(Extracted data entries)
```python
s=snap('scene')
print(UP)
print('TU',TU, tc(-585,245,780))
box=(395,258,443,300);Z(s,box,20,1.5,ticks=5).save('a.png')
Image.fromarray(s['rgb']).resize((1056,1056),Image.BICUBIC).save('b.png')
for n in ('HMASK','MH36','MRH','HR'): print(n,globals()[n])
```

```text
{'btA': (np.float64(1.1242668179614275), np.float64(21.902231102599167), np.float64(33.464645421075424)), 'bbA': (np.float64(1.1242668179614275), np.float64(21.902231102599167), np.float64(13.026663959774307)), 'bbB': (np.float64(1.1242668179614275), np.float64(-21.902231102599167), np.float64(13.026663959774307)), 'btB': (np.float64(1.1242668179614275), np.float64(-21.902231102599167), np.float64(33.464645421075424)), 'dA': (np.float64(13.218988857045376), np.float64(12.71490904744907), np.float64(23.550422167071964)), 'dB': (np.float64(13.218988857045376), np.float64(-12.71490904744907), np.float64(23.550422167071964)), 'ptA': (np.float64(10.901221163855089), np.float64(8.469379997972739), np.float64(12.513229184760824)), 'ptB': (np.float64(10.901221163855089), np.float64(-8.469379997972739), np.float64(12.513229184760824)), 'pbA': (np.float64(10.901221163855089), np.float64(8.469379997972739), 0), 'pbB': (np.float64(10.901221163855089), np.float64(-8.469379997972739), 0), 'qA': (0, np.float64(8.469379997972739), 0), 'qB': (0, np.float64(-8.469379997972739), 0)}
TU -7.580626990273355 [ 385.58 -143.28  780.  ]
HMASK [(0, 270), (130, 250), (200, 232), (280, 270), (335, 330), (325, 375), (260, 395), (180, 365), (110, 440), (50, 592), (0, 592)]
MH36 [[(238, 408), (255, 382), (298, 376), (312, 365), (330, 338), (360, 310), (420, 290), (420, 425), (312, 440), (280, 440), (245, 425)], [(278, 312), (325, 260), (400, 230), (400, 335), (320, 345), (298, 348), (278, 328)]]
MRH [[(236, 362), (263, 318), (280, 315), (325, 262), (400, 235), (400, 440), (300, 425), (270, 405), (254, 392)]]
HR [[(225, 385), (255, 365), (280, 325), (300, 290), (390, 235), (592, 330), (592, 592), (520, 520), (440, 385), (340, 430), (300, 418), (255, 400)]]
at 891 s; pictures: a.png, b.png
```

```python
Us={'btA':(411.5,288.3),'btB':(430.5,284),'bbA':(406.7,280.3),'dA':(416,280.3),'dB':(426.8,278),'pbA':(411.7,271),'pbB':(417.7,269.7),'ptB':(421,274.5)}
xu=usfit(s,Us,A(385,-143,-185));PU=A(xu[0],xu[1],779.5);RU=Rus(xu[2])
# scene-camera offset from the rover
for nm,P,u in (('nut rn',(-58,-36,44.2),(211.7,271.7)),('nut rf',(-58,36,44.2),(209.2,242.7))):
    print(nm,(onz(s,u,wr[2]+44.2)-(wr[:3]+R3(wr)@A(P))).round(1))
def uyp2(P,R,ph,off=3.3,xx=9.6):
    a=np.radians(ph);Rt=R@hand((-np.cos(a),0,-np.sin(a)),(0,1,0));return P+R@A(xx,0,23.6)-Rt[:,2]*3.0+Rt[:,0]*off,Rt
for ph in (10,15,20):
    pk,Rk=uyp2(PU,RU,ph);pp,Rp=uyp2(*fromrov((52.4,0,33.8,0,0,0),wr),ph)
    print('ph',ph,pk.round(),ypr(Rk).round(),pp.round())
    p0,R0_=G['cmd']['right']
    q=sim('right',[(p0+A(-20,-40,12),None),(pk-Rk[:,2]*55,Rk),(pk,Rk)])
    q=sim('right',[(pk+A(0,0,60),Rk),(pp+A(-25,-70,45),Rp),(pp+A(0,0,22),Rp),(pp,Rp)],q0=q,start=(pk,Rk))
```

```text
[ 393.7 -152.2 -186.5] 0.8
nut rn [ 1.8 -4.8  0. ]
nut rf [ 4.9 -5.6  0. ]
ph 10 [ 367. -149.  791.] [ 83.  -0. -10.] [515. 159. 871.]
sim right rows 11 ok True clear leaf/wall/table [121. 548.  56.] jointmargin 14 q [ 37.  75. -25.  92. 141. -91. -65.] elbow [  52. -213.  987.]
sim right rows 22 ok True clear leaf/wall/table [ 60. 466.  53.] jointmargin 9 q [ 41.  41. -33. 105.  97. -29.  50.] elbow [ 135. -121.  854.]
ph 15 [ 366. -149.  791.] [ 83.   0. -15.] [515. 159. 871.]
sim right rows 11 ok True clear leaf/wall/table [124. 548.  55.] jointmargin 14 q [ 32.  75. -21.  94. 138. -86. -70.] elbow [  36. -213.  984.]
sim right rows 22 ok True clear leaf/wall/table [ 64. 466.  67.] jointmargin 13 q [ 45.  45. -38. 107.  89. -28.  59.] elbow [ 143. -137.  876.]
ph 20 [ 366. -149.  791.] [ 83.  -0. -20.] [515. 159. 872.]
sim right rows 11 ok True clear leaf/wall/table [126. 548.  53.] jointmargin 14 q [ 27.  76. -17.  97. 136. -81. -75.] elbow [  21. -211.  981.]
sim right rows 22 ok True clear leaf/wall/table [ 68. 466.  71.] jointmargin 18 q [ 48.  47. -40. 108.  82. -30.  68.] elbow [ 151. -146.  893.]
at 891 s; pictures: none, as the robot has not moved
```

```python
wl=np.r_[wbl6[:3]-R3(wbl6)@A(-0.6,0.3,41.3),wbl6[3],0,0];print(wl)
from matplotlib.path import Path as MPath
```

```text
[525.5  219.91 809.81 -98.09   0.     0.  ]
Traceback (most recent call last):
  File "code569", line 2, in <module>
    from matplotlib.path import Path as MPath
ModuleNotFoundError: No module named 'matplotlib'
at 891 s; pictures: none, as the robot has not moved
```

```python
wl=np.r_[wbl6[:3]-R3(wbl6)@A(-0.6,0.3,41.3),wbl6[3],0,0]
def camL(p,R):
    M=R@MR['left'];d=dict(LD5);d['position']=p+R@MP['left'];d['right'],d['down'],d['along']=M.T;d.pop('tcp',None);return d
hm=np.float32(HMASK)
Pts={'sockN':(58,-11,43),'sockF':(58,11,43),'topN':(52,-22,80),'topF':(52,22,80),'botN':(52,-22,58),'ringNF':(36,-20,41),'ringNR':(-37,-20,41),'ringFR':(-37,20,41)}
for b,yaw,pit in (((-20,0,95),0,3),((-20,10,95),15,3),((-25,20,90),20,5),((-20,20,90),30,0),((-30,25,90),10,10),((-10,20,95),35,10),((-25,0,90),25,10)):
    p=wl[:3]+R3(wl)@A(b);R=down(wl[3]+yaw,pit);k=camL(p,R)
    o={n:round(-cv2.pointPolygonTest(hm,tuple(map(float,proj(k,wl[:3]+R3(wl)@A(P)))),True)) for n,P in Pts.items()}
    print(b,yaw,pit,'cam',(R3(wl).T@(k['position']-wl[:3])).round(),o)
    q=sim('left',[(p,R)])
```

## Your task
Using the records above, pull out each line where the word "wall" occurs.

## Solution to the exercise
sim right rows 11 ok True clear leaf/wall/table [121. 548.  56.] jointmargin 14 q [ 37.  75. -25.  92. 141. -91. -65.] elbow [  52. -213.  987.]
sim right rows 22 ok True clear leaf/wall/table [ 60. 466.  53.] jointmargin 9 q [ 41.  41. -33. 105.  97. -29.  50.] elbow [ 135. -121.  854.]
sim right rows 11 ok True clear leaf/wall/table [124. 548.  55.] jointmargin 14 q [ 32.  75. -21.  94. 138. -86. -70.] elbow [  36. -213.  984.]
sim right rows 22 ok True clear leaf/wall/table [ 64. 466.  67.] jointmargin 13 q [ 45.  45. -38. 107.  89. -28.  59.] elbow [ 143. -137.  876.]
sim right rows 11 ok True clear leaf/wall/table [126. 548.  53.] jointmargin 14 q [ 27.  76. -17.  97. 136. -81. -75.] elbow [  21. -211.  981.]
sim right rows 22 ok True clear leaf/wall/table [ 68. 466.  71.] jointmargin 18 q [ 48.  47. -40. 108.  82. -30.  68.] elbow [ 151. -146.  893.]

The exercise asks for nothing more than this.